Priestley had by now become an honorary citizen of France which was at war
with England. He was snubbed by the Royal Society and was forced to resign
his membership when several of his colleagues turned against him. His sons
were unable to find work in the area and decided to emigrate to America. He
and his wife decided to join them. They sailed from Gravesend on the Samson
on April 7, 1794, two weeks after Priestley's 61st birthday.

While the Priestleys were on their journey to America, Laviosier met his
death at the guillotine in the Place de la Revolution. The Priestleys landed
in New York and proceeded to the capital, Philadelphia. He refused the offer
of a chair in chemistry at the University of Pennsylvania, choosing instead
to join his son, Joseph, and friend, Thomas Cooper, who were establishing a
colony for English Dissenters in central Pennsylvania. He moved 130 miles to
the north and settled in the small town of Northumberland on the banks of
the Susquehanna River. Within the year, the youngest Priestley son, Harry,
died, as did Joseph's wife. Priestley remained active, writing, preaching
and experimenting in his newly established laboratory, but the old fire and
cheerfulness were gone.

Joseph Priestley missed his circle of friends and decided to spend the
winter months in Philadelphia. As the founder of the first Unitarian church
in America, his sermons were attended by then Vice President John Adams and
other luminaries. When Adams became president, Priestley sided with the
Jeffersonian opposition. Jefferson greatly admired Priestley and even
consulted him for advice on the curriculum for the University of Virginia
which he was planning to found. It was in Philadelphia, during Jeffereson's
term, in 1801, that he suffered his first serious illness and nearly died.

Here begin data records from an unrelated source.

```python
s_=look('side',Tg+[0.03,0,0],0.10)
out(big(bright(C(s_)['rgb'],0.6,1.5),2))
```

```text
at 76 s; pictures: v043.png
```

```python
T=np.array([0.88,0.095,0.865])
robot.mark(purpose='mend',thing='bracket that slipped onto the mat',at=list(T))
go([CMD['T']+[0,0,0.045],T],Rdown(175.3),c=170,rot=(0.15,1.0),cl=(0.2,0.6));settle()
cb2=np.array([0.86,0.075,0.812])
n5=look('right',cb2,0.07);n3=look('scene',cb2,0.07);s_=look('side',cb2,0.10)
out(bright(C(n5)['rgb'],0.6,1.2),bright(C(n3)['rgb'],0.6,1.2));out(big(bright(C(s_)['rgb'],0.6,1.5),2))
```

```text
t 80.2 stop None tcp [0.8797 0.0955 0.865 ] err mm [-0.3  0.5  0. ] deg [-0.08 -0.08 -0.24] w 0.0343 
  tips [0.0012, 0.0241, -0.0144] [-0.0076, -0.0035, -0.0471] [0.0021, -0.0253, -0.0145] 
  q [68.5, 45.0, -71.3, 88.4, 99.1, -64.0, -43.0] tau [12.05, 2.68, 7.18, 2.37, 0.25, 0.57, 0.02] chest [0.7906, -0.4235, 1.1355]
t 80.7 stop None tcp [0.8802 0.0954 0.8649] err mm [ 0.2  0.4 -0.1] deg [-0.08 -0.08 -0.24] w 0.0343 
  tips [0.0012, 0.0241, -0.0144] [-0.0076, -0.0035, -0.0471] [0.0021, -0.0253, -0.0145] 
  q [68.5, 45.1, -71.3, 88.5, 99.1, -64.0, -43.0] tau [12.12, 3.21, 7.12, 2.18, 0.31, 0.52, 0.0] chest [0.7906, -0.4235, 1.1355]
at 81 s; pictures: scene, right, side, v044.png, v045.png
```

During his last journey to Philadelphia he was honored by the Americal
Philosophical Society in a testimonial dinner. He offered a benediction to
his scientific colleagues in a manner that turned prophetic.

     Having been obliged to leave a country which has been long
     distinguished by discoveries in science, I think myself happy by
     my reception in another which is following its example, and which
     already affords a prospect of its arriving at equal eminence. (7)

Although he never fully recovered his health, he continued work on his
latest manuscript even when he could no longer rise to dress and shave
himself. On February 5, 1804, he had all the children brought to his
bedside, and after prayers spoke to each of them separately. He exhorted
them all to continue to love each other .

     . . . I am going to sleep as well as you: for death is only a good
     long sleep in the grave, and we shall meet again. (6)

The next morning, he asked his son and Mr. Cooper to bring him the pamphlets
they had been working on and dictated clearly and distinctly the additions
and alterations he wished to have made. He objected to Mr. Cooper's putting
the corrections in his own language. He then repeated over again what he had
said before and when done he said

     That is right; I have now done. (6)

Half an hour later he was dead. He had put his hand to his face to prevent
his son and his wife from observing his quiet departure. The date was
February 6, 1804.


1. K. S. Davis, The Cautionary Scientists, G. P. Putnam's Sons, New York,
New York, 1966.

2. R.E. Schofield, Joseph Priestley, Dictionary of Scientific Biography, C.
C. Gillispie, Editor-in-chief, Vol XI, Scribner Publications, New York, New
York, 1975, pp. 139-147.

3. A. Holt, A Life of Joseph Priestley, Oxford University Press, London,
England, 1931.

4. A. J. Ihde, The Development of Modern Chemistry, Dover Publications,
Inc., New York, New York, 1984, pp. 40-50.

5. J. R. Partington, A Short History of Chemistry, 3rd ed., Dover
Publications, Inc., New York, New York, 1989, pp. 110-121.

6. J. Priestley, Autobiography of Joseph Priestley with an introduction by
J. Lindsay, Associated University Presses, Cranbury, New Jersey, 1970.

7. D.J. Rhees, Joseph Priestley, Enlightened Chemist, American Chemical
Society, Center for History of Chemistry, Publication No. 1, 1983.